The concept of assessment thresholds can be illustrated in terms of the management pathway. The management process begins with the assessment of fracture probability and the categorisation of fracture risk on the basis of age, sex, BMI and the clinical risk factors. On this information alone, some patients at high risk may be offered treatment without recourse to BMD testing. For example, as noted above, most guidelines in Europe and North America recommend treatment in the absence of BMD in women with a previous fragility fracture. Many would perform a BMD test, but frequently this is for reasons other than to decide on intervention (e.g. as a baseline for monitoring treatment). There will be other instances where the probability will be so low that a decision not to treat can be made without BMD. An example might be the well woman at menopause with no clinical risk factors. Thus, not all individuals require a BMD test.
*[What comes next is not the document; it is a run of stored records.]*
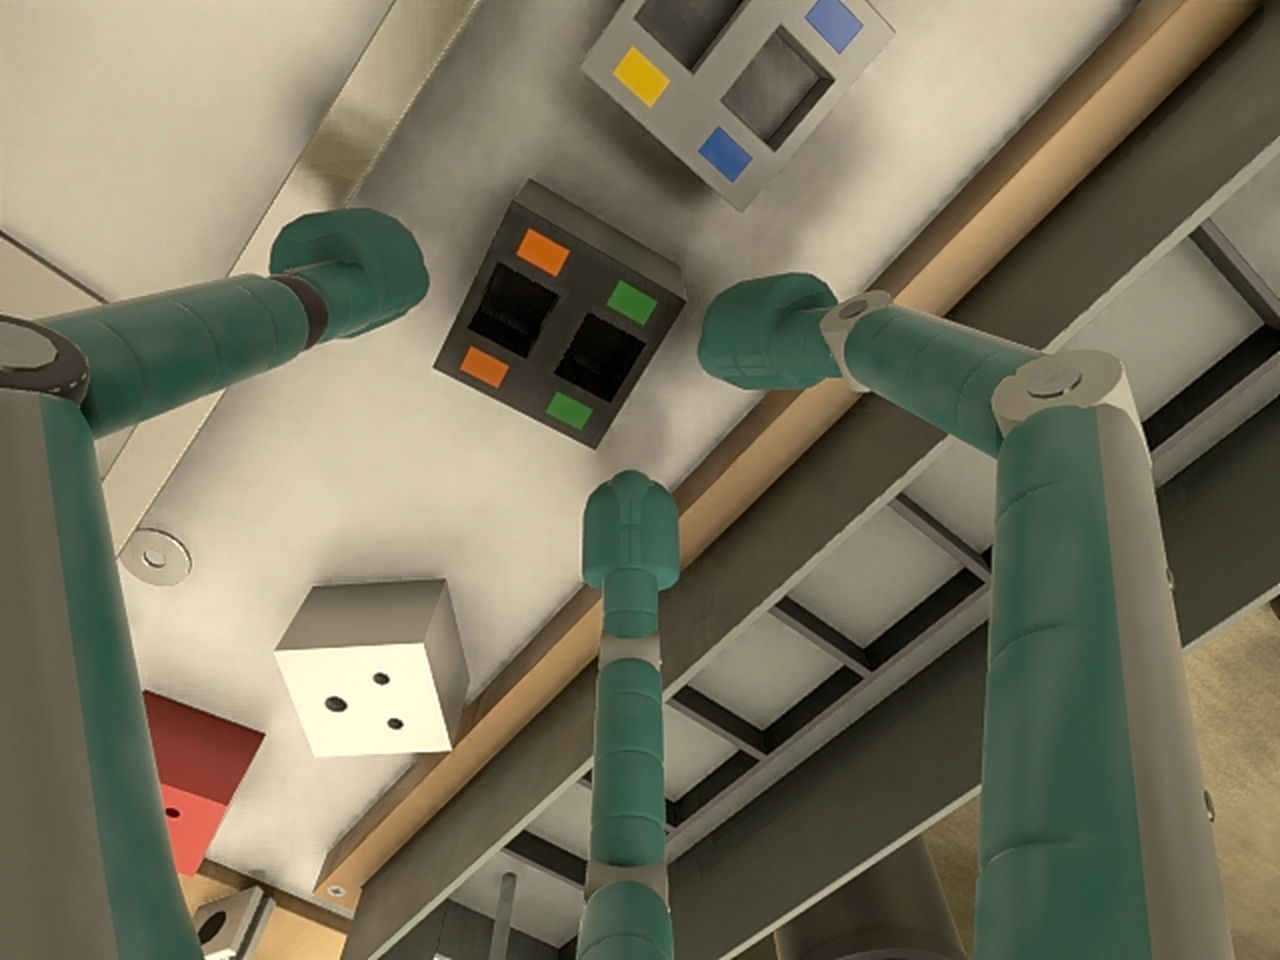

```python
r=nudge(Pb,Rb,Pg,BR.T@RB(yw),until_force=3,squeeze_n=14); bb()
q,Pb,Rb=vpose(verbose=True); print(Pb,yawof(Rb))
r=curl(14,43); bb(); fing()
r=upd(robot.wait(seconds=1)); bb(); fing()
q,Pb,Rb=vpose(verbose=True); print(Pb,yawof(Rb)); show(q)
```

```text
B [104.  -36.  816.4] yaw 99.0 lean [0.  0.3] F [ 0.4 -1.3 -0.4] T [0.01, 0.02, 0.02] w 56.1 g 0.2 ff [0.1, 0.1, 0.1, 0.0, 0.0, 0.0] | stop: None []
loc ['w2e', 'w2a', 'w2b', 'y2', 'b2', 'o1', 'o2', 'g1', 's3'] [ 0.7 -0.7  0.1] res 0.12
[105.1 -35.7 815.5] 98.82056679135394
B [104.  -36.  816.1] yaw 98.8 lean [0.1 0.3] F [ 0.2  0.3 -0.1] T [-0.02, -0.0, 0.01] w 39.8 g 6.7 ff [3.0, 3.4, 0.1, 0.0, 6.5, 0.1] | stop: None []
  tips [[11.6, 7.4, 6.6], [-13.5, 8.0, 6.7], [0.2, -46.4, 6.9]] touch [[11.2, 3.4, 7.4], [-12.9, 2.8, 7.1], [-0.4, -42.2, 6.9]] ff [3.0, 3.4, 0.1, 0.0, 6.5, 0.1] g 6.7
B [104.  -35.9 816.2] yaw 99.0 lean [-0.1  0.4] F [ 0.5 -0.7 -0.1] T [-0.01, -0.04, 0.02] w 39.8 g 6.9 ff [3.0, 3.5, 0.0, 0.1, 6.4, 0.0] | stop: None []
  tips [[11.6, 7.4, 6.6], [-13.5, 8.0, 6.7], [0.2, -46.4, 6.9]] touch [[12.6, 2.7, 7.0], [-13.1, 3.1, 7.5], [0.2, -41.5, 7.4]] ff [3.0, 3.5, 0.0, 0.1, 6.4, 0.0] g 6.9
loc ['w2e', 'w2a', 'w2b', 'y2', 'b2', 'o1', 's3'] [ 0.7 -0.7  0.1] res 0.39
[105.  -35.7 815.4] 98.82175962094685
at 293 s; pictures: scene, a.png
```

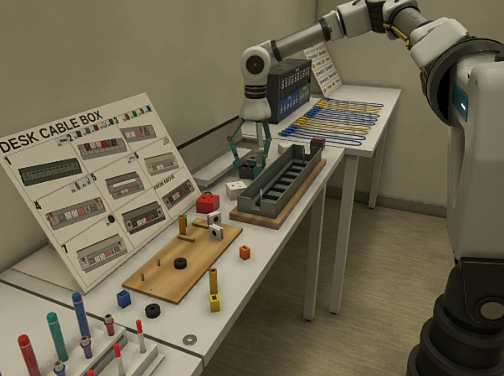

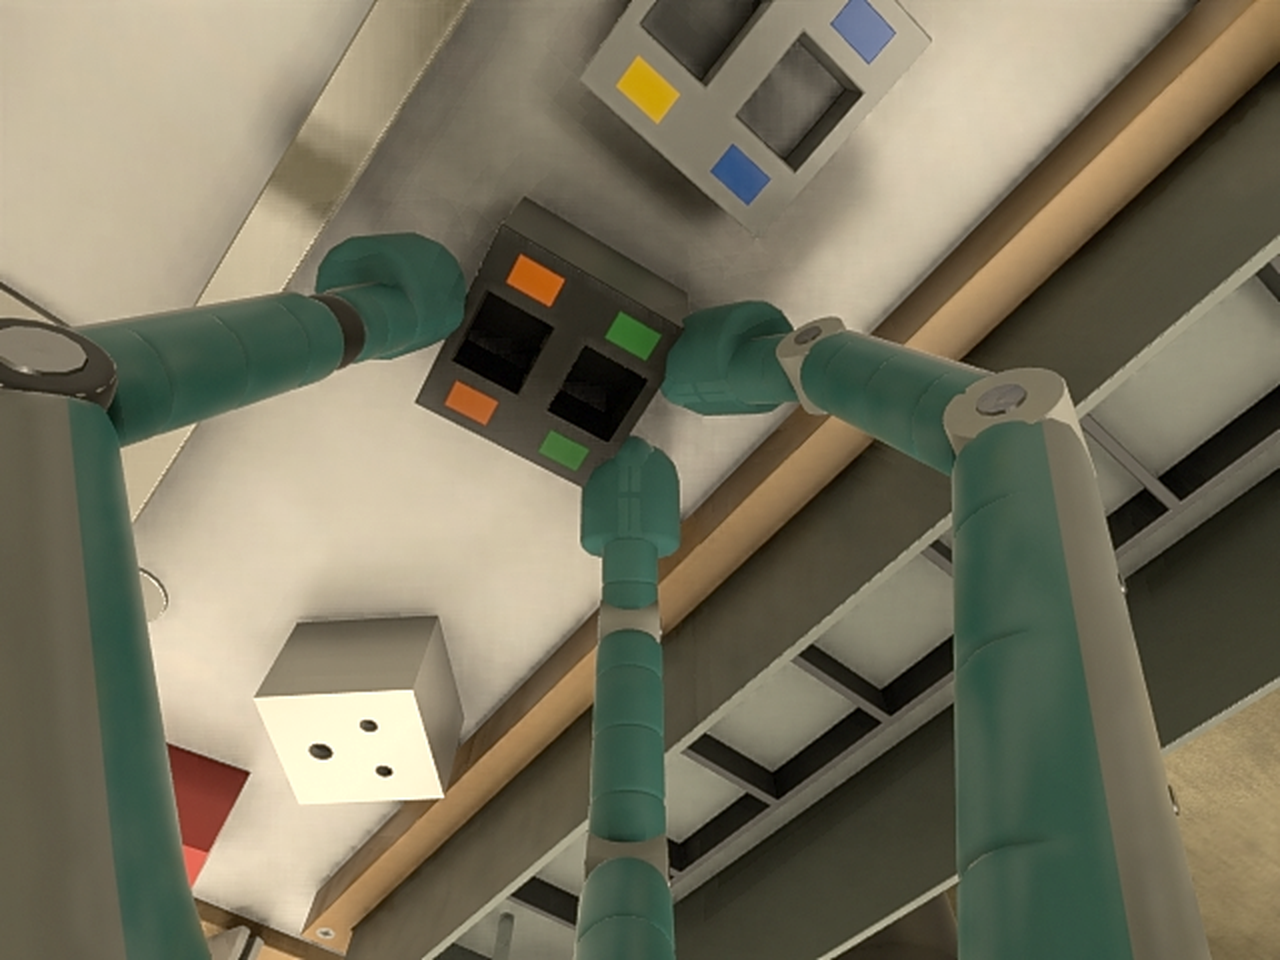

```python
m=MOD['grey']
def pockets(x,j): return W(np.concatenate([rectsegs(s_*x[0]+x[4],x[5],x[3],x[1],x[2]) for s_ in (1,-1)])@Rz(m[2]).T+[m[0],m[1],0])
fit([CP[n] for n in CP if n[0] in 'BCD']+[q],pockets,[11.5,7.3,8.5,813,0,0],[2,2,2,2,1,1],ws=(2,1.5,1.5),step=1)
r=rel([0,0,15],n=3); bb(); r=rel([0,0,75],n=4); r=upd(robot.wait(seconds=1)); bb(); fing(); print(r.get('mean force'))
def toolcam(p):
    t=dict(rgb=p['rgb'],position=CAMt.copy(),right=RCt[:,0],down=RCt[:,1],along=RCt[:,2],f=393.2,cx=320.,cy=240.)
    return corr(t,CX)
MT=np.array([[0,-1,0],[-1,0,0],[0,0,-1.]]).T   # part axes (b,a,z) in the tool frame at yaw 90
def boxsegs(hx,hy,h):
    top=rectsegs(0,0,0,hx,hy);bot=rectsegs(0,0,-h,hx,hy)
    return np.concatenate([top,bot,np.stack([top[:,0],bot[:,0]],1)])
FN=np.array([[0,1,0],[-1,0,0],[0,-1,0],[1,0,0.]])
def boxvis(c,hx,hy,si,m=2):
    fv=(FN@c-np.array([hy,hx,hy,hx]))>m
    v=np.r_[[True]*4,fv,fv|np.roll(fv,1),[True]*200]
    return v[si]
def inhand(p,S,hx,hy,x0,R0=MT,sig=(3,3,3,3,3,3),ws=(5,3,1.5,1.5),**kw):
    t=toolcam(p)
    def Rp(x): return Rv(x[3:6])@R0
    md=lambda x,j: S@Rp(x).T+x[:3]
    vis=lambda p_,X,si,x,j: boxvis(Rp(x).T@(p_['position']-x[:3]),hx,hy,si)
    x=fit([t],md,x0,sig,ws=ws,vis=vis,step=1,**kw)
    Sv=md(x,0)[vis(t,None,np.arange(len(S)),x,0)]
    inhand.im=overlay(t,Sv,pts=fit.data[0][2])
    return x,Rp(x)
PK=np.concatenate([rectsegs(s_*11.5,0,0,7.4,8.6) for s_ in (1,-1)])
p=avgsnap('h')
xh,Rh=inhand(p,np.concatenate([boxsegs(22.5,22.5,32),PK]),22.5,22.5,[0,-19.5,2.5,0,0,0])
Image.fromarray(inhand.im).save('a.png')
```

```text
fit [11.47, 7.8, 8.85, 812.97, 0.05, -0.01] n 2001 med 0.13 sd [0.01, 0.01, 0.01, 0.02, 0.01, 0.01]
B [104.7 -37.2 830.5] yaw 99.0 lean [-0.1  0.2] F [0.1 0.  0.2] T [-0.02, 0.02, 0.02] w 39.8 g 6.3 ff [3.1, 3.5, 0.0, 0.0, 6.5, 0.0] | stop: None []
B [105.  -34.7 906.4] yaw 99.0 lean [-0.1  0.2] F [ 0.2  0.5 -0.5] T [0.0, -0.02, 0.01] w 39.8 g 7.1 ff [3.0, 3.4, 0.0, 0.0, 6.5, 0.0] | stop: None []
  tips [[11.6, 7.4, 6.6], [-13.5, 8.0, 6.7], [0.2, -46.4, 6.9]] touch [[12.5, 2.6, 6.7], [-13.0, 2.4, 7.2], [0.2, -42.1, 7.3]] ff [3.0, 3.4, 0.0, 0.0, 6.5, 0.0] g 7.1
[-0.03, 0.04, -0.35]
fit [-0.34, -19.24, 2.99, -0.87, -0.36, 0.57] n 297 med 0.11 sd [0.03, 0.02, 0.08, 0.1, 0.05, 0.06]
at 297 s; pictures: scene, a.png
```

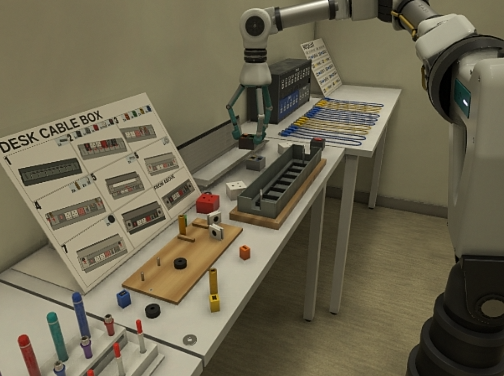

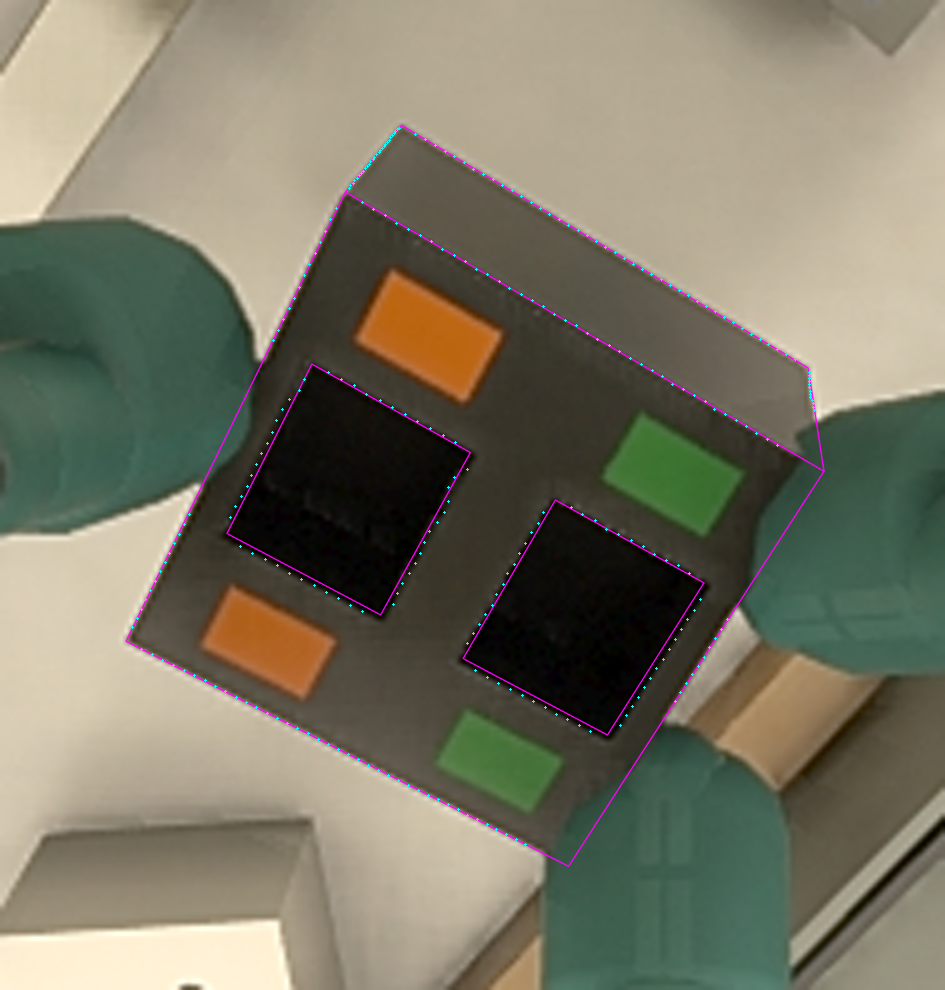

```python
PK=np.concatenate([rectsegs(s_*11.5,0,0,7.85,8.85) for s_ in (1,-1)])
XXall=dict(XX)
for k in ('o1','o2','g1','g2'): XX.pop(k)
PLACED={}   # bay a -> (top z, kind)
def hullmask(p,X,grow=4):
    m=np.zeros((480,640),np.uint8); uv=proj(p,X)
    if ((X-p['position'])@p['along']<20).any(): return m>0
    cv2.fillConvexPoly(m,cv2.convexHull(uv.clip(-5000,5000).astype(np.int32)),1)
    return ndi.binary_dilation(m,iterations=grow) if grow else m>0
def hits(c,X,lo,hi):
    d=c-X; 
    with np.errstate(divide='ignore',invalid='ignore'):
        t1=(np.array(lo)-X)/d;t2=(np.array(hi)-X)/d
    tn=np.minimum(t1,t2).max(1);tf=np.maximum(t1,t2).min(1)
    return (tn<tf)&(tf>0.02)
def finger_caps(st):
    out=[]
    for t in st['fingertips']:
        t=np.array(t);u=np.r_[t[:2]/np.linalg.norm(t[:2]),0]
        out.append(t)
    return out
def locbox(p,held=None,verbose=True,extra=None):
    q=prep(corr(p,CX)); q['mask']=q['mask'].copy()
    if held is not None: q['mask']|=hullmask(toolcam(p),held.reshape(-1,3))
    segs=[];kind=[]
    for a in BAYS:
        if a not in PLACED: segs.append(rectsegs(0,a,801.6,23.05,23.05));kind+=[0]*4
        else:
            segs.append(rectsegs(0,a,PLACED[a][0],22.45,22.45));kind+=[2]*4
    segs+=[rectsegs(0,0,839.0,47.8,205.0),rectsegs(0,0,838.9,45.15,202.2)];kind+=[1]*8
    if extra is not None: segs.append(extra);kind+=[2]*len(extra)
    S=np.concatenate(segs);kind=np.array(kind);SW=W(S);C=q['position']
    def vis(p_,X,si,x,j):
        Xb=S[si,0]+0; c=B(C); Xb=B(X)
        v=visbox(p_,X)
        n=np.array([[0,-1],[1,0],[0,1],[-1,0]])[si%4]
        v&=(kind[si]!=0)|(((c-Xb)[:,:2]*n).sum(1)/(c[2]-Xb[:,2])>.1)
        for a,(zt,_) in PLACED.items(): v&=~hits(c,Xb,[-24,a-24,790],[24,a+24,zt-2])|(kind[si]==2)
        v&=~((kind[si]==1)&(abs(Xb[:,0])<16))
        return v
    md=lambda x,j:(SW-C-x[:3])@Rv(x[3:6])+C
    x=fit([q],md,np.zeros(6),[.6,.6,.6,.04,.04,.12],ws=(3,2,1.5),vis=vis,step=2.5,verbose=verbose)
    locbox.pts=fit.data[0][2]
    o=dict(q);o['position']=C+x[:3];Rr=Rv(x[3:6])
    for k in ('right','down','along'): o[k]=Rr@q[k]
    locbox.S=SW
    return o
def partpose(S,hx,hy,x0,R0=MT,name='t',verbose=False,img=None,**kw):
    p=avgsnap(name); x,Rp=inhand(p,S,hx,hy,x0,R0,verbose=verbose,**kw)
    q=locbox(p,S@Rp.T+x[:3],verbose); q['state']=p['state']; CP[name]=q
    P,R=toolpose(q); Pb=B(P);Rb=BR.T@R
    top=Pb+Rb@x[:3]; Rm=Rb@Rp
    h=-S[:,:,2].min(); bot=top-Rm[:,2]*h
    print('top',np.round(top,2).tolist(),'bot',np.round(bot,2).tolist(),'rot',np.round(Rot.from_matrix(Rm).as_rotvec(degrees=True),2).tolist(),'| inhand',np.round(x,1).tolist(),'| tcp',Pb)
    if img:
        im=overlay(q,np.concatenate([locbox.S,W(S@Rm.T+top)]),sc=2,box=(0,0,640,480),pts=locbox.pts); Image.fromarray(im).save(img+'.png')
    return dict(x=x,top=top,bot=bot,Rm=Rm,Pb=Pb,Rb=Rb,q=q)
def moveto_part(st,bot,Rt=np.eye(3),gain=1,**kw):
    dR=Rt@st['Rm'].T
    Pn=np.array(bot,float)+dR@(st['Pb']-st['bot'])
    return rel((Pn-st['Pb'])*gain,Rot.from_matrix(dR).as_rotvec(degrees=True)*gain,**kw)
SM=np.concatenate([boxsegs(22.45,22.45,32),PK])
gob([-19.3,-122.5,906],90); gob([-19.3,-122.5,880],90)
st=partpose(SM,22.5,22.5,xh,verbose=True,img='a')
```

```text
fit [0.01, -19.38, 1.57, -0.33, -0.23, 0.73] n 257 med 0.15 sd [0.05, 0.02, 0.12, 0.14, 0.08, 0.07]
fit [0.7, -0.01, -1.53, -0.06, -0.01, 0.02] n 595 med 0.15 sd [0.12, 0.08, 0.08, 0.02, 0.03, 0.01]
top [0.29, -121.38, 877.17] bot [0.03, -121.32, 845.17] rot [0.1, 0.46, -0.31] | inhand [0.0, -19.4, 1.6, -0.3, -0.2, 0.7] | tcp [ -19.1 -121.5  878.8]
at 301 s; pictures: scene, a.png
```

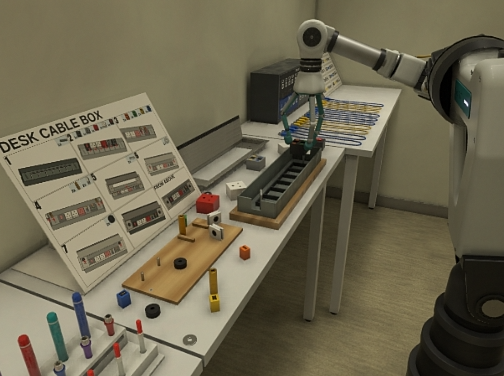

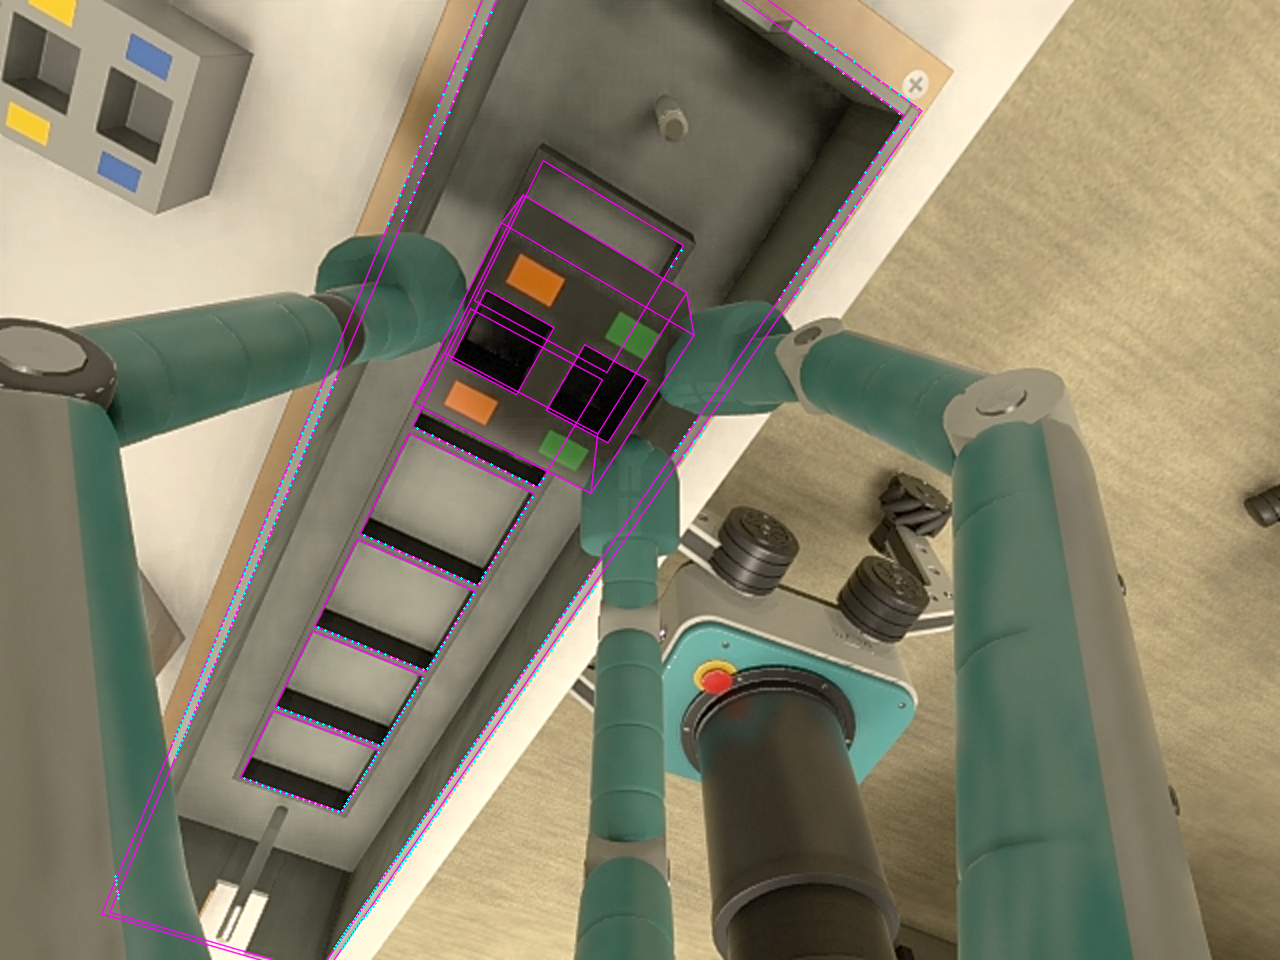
The use of assessment thresholds is illustrated in the management algorithm given in Fig. 3 and outlined below [29].

  1. 1.

    Women with a prior fragility fracture should be considered for treatment.

  2. 2.

    Postmenopausal women and men with a clinical risk factor should have fracture probability assessed using the FRAX tool without measurement of BMD.

  3. 3.

    Individuals with probabilities of a major osteoporotic fracture below the lower assessment threshold given in Fig. 3 can be reassured. A further assessment may be recommended in 5 years or less depending on the clinical context.

  4. 4.

    Men and women with probabilities of a major osteoporotic fracture above the upper assessment threshold (or with probabilities of a hip fracture above the upper limit) can be considered for treatment without BMD testing.

  5. 5.

    Individuals with probabilities of a major osteoporotic fracture within the limits of the assessment thresholds given in Fig. 3 should have a BMD test and probabilities recomputed. If probabilities exceed the treatment threshold, intervention should be considered.

Fig. 3
figure 3

Intervention thresholds for Kuwait as set by FRAX-based 10-year probabilities (%) of a major osteoporotic fracture. The red area is where treatment could be recommended, the green area is where treatment would not be recommended and the orange area is where BMD could be measured (where available) to enhance the estimation of fracture risk. UAT upper assessment threshold, IT intervention threshold, LAT lower assessment threshold

The intervention thresholds proposed above are not without limitations. The consequences of assessment and intervention thresholds on the requirements for BMD testing have not been explored. It will also be important to explore the cost-effectiveness of intervention and the budget impact of any changes in reimbursement policy. Despite these gaps, intervention strategies based on fracture probabilities are more effective than strategies reliant on the use of BMD alone in identifying high-risk individuals for treatment and avoiding intervention in those at low risk [32]. An added advantage is that BMD testing is not a prerequisite for assessment or treatment. This feature would be particularly useful in areas of Kuwait with limited access to DXA. It should be noted that the algorithms proposed are specific for Kuwait but the same principles can be applied to any country where a FRAX model is available. More generally, the mean BMI in Kuwaiti women is 30 kg/m2 which will have an impact in lowering the treatment threshold compared with many countries. More importantly, the thresholds derived depend critically on the hazards of fracture and death in Kuwait. Thus, each FRAX model is country specific. Notwithstanding, these factors do not nullify the general conclusion that age-dependent FRAX-based intervention thresholds identify women at higher fracture probability than fixed T-score thresholds.

We conclude that FRAX-based intervention thresholds identify men and women at higher fracture probability than fixed T-score thresholds, particularly in the elderly.